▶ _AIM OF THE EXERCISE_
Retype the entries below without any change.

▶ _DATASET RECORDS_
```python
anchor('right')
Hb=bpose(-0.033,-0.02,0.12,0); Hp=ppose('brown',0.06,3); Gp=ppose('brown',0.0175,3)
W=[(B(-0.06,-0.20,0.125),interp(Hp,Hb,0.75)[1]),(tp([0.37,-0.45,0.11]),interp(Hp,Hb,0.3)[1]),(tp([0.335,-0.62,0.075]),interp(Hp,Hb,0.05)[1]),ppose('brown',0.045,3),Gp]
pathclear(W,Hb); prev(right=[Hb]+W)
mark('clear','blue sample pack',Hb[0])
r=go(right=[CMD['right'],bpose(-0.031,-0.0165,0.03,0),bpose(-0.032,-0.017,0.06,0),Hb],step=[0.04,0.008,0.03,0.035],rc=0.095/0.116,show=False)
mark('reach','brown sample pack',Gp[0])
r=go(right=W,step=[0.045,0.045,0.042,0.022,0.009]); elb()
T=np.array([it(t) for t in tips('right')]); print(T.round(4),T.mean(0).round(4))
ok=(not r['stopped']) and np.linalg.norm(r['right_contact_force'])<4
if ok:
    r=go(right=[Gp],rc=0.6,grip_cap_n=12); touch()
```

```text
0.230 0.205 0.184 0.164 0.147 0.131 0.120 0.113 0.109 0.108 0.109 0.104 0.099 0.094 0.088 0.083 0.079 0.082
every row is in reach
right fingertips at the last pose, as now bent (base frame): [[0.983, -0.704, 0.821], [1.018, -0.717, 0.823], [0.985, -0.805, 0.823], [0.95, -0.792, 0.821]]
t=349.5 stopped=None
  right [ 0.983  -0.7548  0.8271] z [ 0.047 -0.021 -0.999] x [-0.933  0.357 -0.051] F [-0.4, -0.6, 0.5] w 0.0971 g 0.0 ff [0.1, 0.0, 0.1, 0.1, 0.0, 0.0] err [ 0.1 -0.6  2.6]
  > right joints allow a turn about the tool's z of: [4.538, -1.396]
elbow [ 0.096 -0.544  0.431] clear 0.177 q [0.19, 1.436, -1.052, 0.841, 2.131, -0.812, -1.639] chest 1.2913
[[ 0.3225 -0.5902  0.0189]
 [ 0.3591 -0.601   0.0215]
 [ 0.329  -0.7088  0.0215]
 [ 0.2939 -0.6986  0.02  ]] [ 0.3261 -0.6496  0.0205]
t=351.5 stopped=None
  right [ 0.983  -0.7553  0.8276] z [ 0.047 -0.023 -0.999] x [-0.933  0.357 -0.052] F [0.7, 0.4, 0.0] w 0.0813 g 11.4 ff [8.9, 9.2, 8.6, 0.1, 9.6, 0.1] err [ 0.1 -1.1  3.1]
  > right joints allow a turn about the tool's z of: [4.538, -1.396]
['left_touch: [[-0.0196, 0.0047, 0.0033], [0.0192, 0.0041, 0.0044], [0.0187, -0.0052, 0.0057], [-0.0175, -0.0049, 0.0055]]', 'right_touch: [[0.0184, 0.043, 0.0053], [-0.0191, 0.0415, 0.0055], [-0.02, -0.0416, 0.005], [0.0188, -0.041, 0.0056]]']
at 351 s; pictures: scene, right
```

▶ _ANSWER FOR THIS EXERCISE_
```python
anchor('right')
Hb=bpose(-0.033,-0.02,0.12,0); Hp=ppose('brown',0.06,3); Gp=ppose('brown',0.0175,3)
W=[(B(-0.06,-0.20,0.125),interp(Hp,Hb,0.75)[1]),(tp([0.37,-0.45,0.11]),interp(Hp,Hb,0.3)[1]),(tp([0.335,-0.62,0.075]),interp(Hp,Hb,0.05)[1]),ppose('brown',0.045,3),Gp]
pathclear(W,Hb); prev(right=[Hb]+W)
mark('clear','blue sample pack',Hb[0])
r=go(right=[CMD['right'],bpose(-0.031,-0.0165,0.03,0),bpose(-0.032,-0.017,0.06,0),Hb],step=[0.04,0.008,0.03,0.035],rc=0.095/0.116,show=False)
mark('reach','brown sample pack',Gp[0])
r=go(right=W,step=[0.045,0.045,0.042,0.022,0.009]); elb()
T=np.array([it(t) for t in tips('right')]); print(T.round(4),T.mean(0).round(4))
ok=(not r['stopped']) and np.linalg.norm(r['right_contact_force'])<4
if ok:
    r=go(right=[Gp],rc=0.6,grip_cap_n=12); touch()
```

```text
0.230 0.205 0.184 0.164 0.147 0.131 0.120 0.113 0.109 0.108 0.109 0.104 0.099 0.094 0.088 0.083 0.079 0.082
every row is in reach
right fingertips at the last pose, as now bent (base frame): [[0.983, -0.704, 0.821], [1.018, -0.717, 0.823], [0.985, -0.805, 0.823], [0.95, -0.792, 0.821]]
t=349.5 stopped=None
  right [ 0.983  -0.7548  0.8271] z [ 0.047 -0.021 -0.999] x [-0.933  0.357 -0.051] F [-0.4, -0.6, 0.5] w 0.0971 g 0.0 ff [0.1, 0.0, 0.1, 0.1, 0.0, 0.0] err [ 0.1 -0.6  2.6]
  > right joints allow a turn about the tool's z of: [4.538, -1.396]
elbow [ 0.096 -0.544  0.431] clear 0.177 q [0.19, 1.436, -1.052, 0.841, 2.131, -0.812, -1.639] chest 1.2913
[[ 0.3225 -0.5902  0.0189]
 [ 0.3591 -0.601   0.0215]
 [ 0.329  -0.7088  0.0215]
 [ 0.2939 -0.6986  0.02  ]] [ 0.3261 -0.6496  0.0205]
t=351.5 stopped=None
  right [ 0.983  -0.7553  0.8276] z [ 0.047 -0.023 -0.999] x [-0.933  0.357 -0.052] F [0.7, 0.4, 0.0] w 0.0813 g 11.4 ff [8.9, 9.2, 8.6, 0.1, 9.6, 0.1] err [ 0.1 -1.1  3.1]
  > right joints allow a turn about the tool's z of: [4.538, -1.396]
['left_touch: [[-0.0196, 0.0047, 0.0033], [0.0192, 0.0041, 0.0044], [0.0187, -0.0052, 0.0057], [-0.0175, -0.0049, 0.0055]]', 'right_touch: [[0.0184, 0.043, 0.0053], [-0.0191, 0.0415, 0.0055], [-0.02, -0.0416, 0.005], [0.0188, -0.041, 0.0056]]']
at 351 s; pictures: scene, right
```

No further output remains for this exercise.